JUAN GONZALEZ: Yes. Well, I reported in today’s paper that the continuing battle within UNITE HERE, the split that occurred, one of the major labor unions in the country, that in the weeks before that split, the president of the union, who has been ousted since then, Bruce Raynor, transferred more than $12 million in wire transfers out of the union’s accounts to loyal locals of his, and that money was then moved out of the union into a separate fund that Raynor set up outside and then was used to finance the split that occurred on March 7th of this year. And there are real questions being raised by the union leaders who are still running UNITE HERE as to whether this was a legal situation, since Raynor had to have co-signatures of his co-president, John Wilhelm, for any checks or any expenditures of money.
And the breakaway group, Workers United, is now part of the Service Employees International Union. And while Raynor refused to respond to my questions about all of these wire transfers — there were dozens of them that occurred, some on the eve of the split — the SEIU did say that the charges of UNITE HERE are filled with errors and that they’re not going to respond, because there’s an ongoing legal question or legal battle going on between the two sides.
AMY GOODMAN: This is also very interesting because of Amalgamated Bank.

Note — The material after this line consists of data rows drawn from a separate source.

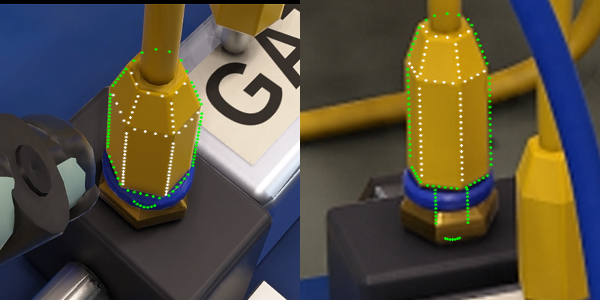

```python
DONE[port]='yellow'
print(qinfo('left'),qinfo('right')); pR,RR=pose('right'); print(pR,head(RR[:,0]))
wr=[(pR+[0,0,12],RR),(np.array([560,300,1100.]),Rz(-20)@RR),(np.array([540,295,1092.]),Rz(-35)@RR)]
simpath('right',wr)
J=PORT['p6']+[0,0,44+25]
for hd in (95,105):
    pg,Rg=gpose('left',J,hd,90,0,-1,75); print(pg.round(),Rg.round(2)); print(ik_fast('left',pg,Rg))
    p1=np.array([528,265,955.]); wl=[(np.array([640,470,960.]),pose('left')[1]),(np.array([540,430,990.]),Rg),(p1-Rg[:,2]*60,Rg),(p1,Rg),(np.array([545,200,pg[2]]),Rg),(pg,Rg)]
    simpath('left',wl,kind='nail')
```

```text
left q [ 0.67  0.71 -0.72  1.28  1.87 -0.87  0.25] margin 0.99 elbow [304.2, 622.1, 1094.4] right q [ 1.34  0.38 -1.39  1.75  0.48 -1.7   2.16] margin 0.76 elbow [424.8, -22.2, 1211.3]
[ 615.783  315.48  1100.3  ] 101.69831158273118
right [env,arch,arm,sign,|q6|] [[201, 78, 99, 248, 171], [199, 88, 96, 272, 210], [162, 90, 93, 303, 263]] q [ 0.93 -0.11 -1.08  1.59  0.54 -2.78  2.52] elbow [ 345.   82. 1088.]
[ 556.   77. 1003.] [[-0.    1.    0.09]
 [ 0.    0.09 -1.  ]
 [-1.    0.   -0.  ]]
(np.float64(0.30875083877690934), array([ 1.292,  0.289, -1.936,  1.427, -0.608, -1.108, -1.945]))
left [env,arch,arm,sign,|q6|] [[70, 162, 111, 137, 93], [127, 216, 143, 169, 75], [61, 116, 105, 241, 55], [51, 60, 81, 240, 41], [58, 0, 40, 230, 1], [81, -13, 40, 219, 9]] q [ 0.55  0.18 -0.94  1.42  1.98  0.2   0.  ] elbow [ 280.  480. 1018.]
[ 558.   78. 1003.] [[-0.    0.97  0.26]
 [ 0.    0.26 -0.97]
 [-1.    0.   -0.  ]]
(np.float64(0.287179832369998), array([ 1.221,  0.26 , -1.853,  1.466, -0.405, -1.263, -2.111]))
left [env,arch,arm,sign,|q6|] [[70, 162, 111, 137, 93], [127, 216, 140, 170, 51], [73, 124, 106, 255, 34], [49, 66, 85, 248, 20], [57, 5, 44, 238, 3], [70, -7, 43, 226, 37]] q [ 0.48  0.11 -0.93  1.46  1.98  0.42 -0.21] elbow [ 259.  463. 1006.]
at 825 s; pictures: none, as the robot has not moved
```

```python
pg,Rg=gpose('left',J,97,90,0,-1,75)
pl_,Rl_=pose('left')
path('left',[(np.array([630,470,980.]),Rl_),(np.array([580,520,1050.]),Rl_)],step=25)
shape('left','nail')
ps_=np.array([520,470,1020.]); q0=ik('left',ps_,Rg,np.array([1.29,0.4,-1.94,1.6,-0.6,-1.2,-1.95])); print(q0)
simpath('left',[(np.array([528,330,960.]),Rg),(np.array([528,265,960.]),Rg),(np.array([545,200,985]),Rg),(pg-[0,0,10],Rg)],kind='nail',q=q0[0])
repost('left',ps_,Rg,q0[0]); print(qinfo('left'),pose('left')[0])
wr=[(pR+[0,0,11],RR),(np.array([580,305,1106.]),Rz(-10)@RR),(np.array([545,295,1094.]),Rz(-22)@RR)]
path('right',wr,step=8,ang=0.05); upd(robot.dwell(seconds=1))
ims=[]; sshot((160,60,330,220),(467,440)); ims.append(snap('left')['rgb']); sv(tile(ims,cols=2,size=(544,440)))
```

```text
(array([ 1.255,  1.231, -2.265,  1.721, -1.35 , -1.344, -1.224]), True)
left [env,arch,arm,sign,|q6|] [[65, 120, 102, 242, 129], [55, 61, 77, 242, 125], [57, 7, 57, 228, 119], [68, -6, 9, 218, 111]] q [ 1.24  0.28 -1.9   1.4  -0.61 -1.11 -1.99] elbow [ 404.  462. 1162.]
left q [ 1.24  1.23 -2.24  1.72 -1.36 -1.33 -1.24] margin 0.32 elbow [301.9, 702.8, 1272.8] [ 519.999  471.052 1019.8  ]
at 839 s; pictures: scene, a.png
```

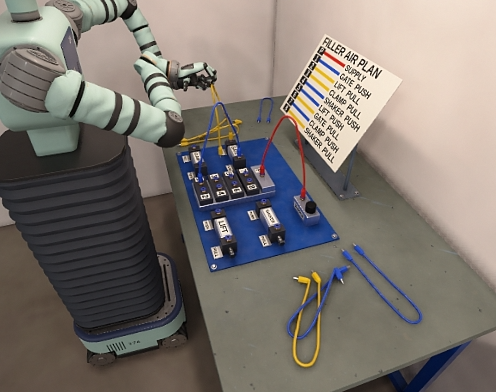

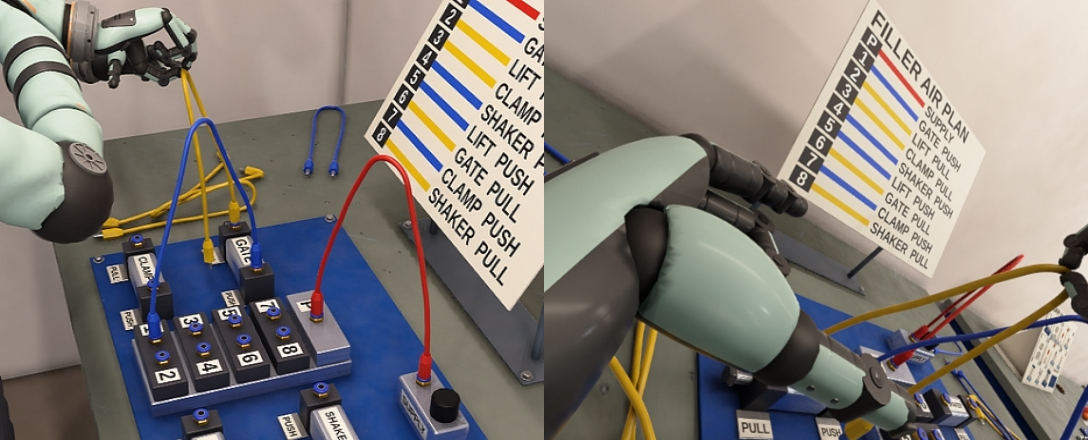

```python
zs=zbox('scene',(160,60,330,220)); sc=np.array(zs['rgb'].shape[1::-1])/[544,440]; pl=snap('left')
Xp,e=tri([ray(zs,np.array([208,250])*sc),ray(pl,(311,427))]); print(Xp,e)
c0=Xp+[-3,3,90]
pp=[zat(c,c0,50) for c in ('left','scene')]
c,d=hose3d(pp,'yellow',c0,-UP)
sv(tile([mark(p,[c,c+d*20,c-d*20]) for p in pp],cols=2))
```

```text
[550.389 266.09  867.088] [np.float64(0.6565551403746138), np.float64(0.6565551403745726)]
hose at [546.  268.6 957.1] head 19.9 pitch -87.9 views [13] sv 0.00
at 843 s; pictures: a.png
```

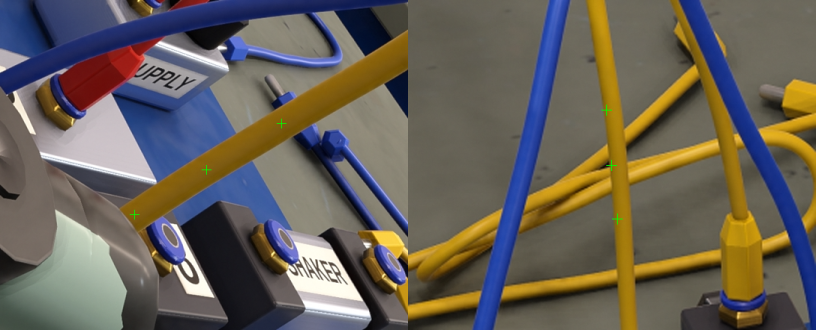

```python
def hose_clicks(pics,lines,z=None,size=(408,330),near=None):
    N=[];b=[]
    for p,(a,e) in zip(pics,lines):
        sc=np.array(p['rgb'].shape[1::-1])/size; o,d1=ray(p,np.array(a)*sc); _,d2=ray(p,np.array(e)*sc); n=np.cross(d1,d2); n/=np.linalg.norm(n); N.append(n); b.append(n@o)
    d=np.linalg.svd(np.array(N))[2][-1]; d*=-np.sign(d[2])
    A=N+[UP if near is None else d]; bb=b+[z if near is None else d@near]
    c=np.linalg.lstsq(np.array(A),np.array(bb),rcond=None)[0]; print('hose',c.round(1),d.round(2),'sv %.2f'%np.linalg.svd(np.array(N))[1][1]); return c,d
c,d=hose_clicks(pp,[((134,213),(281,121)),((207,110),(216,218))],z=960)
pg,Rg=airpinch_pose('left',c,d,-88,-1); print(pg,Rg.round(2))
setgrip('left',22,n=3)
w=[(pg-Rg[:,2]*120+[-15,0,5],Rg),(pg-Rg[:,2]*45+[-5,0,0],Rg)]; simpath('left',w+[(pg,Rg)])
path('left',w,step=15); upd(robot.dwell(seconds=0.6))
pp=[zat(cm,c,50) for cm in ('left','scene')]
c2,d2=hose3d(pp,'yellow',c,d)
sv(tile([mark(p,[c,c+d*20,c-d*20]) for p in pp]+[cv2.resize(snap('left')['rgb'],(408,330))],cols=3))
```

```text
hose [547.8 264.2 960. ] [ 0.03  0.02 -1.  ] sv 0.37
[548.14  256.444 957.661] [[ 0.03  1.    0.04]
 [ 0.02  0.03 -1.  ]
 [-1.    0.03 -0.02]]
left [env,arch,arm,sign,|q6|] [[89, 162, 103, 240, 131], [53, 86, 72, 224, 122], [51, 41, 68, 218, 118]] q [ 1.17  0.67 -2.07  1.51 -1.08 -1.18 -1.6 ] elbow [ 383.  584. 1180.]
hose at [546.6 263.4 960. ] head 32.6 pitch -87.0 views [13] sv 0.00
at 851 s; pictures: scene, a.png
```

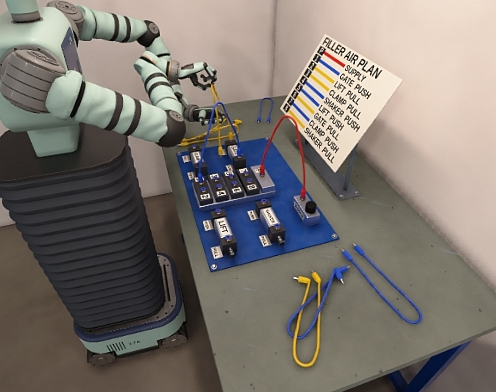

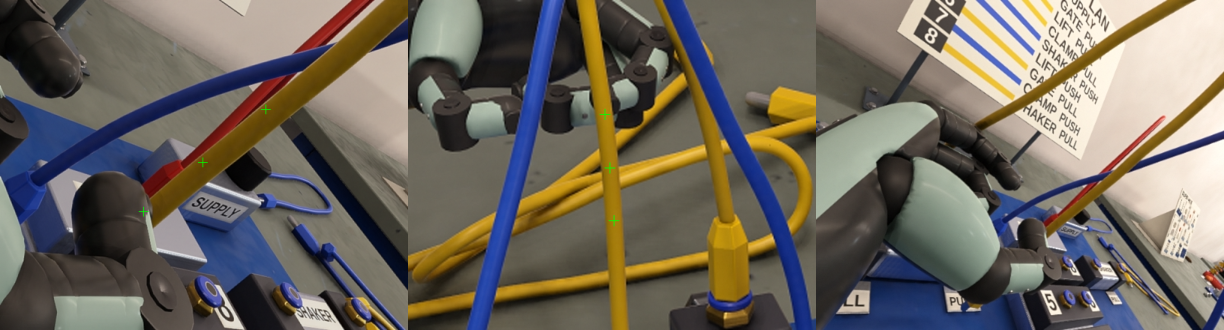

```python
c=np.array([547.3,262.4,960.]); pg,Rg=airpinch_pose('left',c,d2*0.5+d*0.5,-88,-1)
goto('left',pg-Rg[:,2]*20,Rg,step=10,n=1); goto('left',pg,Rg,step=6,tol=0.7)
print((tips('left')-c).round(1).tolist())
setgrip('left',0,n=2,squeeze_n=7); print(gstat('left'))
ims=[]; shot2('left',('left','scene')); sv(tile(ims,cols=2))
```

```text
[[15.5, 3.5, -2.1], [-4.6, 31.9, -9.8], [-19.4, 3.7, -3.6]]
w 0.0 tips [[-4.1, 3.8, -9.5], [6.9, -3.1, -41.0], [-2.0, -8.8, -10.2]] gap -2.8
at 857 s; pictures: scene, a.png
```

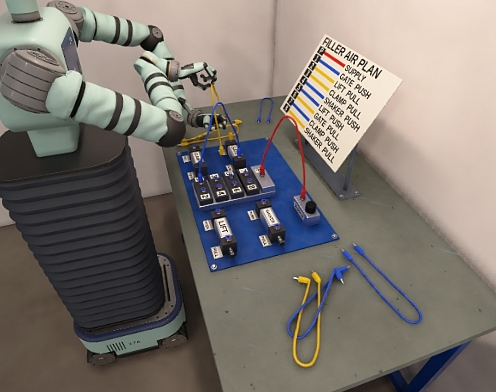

JUAN GONZALEZ: Yes. Well, at the crux of the legal battle between the two groups that have split is who is going to end up controlling the Amalgamated Bank, the only union-owned bank in America, with about $4 billion in assets. A lot of people call it the crown jewel of the American labor movement. And so, there is a huge battle — who is legally still in charge of the Amalgamated Bank? — that will have to be decided by a federal court eventually.